For many years the painting was known only in a reduced version in the Southampton City Art Gallery. The full-size original was discovered in Sweden and acquired by the Saint Louis Art Museum in 1983.

==Analysis==
"What makes the work so remarkable is its persuasive combination of science and fantasy: while the scale seems beyond terrestrial experience, the attention given to geological and meteorological phenomena is that of the knowledgeable observer." Critics who accept the conventions of Romanticism in art have appreciated Martin's Sadak; those who do not have regarded the picture as lurid or puzzling.
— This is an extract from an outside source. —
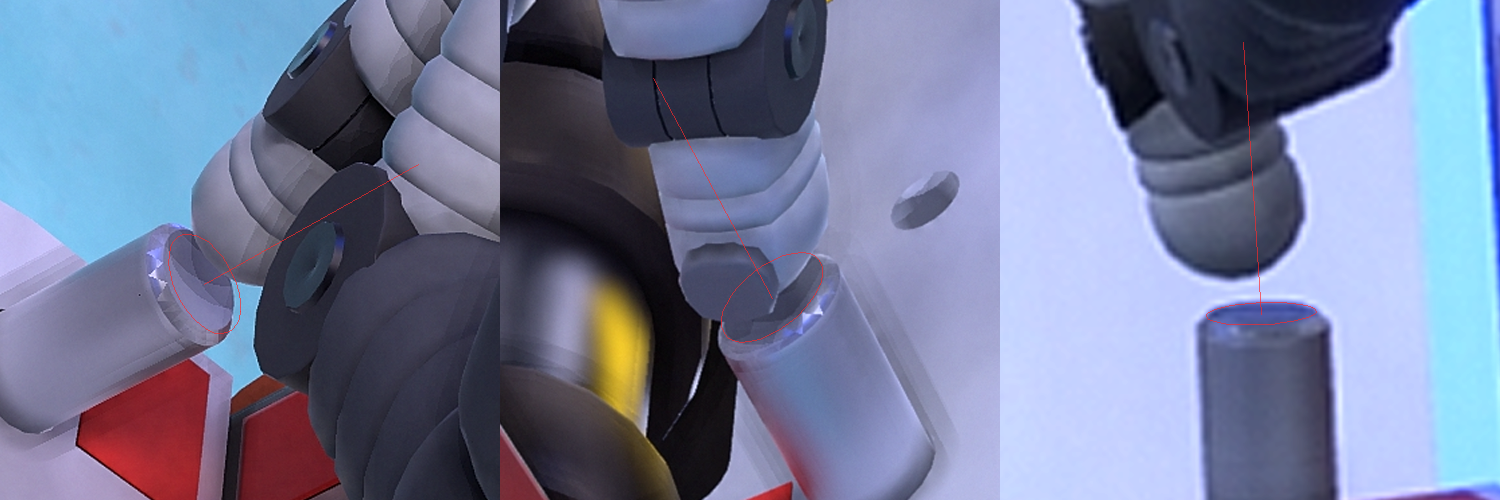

Martin's Romantic style can be seen as influenced by prevailing Promethean zeitgeist. This is the story of Prometheus, the Greek god who betrayed Zeus and stole the secret gift of fire. Eventually this became a popular metaphor to depict in romantic works of art, because romantics were known for employing the role of nature vs. man in their works. They believed that humans were obsolete to the natural world around them. Due to this interpretation, Sadak is drawn to a much smaller scale than the landscape that surrounds him, revealing that he stands no chance against the power of nature. Also, romanticism arose during the industrial revolution, a time when engineers and scientists were exploring nature's secret gifts, analogous to the act of Prometheus stealing the secret gift of fire. Romantics portray the unknown of nature with its unpredictability, intractability, and barbaric capabilities as an opposite of the Enlightenment thought. This can be seen in the background of Sadak in Search of the Waters of Oblivion with an erupting volcano taking place in an other worldly dimension. The idea behind the piece was not to render a precise location and to be accurate in its depiction, but to express the emotion that was being experienced by the subject.

Another key factor of Martin's style can also be seen as "end of the world" or "apocalyptic". Although, he depicts a grim scene Martin shows a mere chance of hope in the distance. A glimmering stream of light beams in the corner, giving the viewer a sense of aspiration.

Sadak is a fictional character in a story in James Ridley's The Tales of the Genii (two volumes, 1764); it is a faux-Oriental tale allegedly from a Persian manuscript, but actually the work of Ridley himself. In Ridley's story, the hero Sadak is sent by his Sultan, Amurath, to find the memory-destroying "waters of oblivion." The Sultan maliciously intends to use the waters on Sadak's wife Kalasrade in a seduction attempt. Sadak endures a range of trials—a tempest at sea, a plague, evil genii, a subterranean whirlpool —before he attains his goal. In the end, the Sultan himself falls victim to the water's effect. Amurath dies; Sadak becomes Sultan. Martin's picture portrays Sadak at the climax of his struggle, just before he reaches the waters of oblivion.

(Ridley's tale was popular in its era, and was adapted into a play by Thomas John Dibdin, titled Sadak and Kalasrade, which was staged in 1797. Henry Bishop mounted an operatic version in 1814.)

The picture was reproduced as a steel-plate etching in 1828. The print bore a poem on the same subject, "Sadak the Wanderer," which was attributed by some to Percy Bysshe Shelley. Modern editors of Shelley are skeptical.

With this and his subsequent paintings, Martin gained a reputation for replicating the effects of stained glass on canvas. He employed a strong "chemical red" hue to express volcanic landscapes.

Martin followed Sadak with Adam's First Sight of Eve (1813) and Clytie (1814), both shown at the Royal Academy.